Systems Biology and the Environment at a Glance:
- Systems biology helps ISB scientists better understand how microbes interact with ecosystems.
- Systems biology can help scientists understand how microorganisms can clean up environmental waste and create biofuels.
- Systems biology can lead to predictions about how to make targeted changes to microbial networks to increase sustainability.

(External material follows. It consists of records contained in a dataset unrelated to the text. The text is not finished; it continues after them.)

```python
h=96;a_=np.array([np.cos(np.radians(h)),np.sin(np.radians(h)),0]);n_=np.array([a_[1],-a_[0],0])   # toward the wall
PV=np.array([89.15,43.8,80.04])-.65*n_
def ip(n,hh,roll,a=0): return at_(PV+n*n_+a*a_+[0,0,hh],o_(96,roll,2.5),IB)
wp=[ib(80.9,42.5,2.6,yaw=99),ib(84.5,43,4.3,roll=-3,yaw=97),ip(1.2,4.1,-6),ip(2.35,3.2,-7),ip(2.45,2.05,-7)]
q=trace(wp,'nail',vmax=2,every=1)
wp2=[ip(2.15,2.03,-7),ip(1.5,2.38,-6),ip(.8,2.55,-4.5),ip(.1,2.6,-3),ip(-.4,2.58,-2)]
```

Systems Biology and the Environment Explained
Achieving environmental sustainability is one of civilization’s historic challenges. Since our inception, ISB has been using systems science to improve the understanding of the interactions of microbes and ecosystems and create a new generation of sustainable tools and strategies that can be deployed to address this challenge.
This systems understanding is essential to explain and predict consequences of complex phenomena such as climate change, so that responsible and sustainable strategies for addressing these real-world issues can be developed.
Interestingly, the solutions to these forward-looking questions lie in our past. Over 3.5 billion years of evolution, for example, biological systems have scanned every inch of our planet to solve some of the most complex environmental problems. We have discovered life on ocean floors under enormous pressure where temperatures are above boiling; in halite crystals 250 million years old; under conditions where sulfur instead of oxygen is used for respiration; and in arctic glaciers where temperatures are well below freezing.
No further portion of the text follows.